This kind of thing is to be expected in a movie like this. A later scene however, is so out of touch with reality that it's unfathomable. The police show Levy security camera footage of him getting up from his seat and waving the gun around. The camera is pointing directly at the spot where the dealer walked up, sat down, in full view, and gave the gun to Levy. Right there, the story could have be over. Jackson's character knows the dealer would be looking for the guy with the US Today, and the security camera footage would not only reveal the bumble, but also the identity of the dealer, along with incriminating evidence against him necessary for an arrest. Of course, the footage we see only shows Levy waving the gun around. This is only one example of how overly ridiculous the plot of the movie is.
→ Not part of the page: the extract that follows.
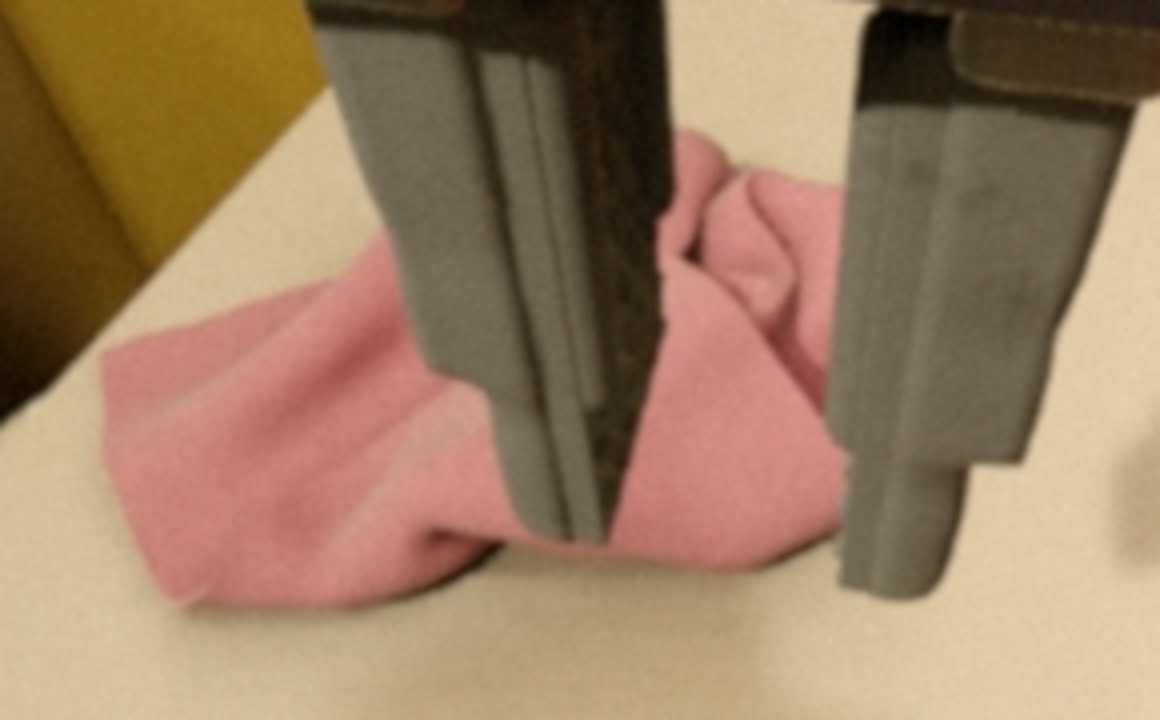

The real tragedy here is that Levy and Jackson are both excellent at what they do, and they do everything possible with the material to make the movie enjoyable. Jackson, as with any movie he ever appears in, has at least two lines that are delivered in a manner that makes it impossible not to laugh. Unfortunately, at least two lines isn't enough. The two also have a good chemistry between them, and in a better movie, would have made quite the memorable pair. Even De Niro probably couldn't do much with a script where a man is operating as a cooperative suspect, and is imbued with full knowledge that he is in the custody of a federal agent, as well as what that entails, and then suddenly tries to steal his car. *insert chase scene here*
The Man is a movie that could have worked if every single person other than the actors were replaced, the script was scrapped, and a new one was written by a fifteen-year-old who happened to like good movies. It doesn't try to do much, and Jackson and Levy do their best, but it still fails on every real level.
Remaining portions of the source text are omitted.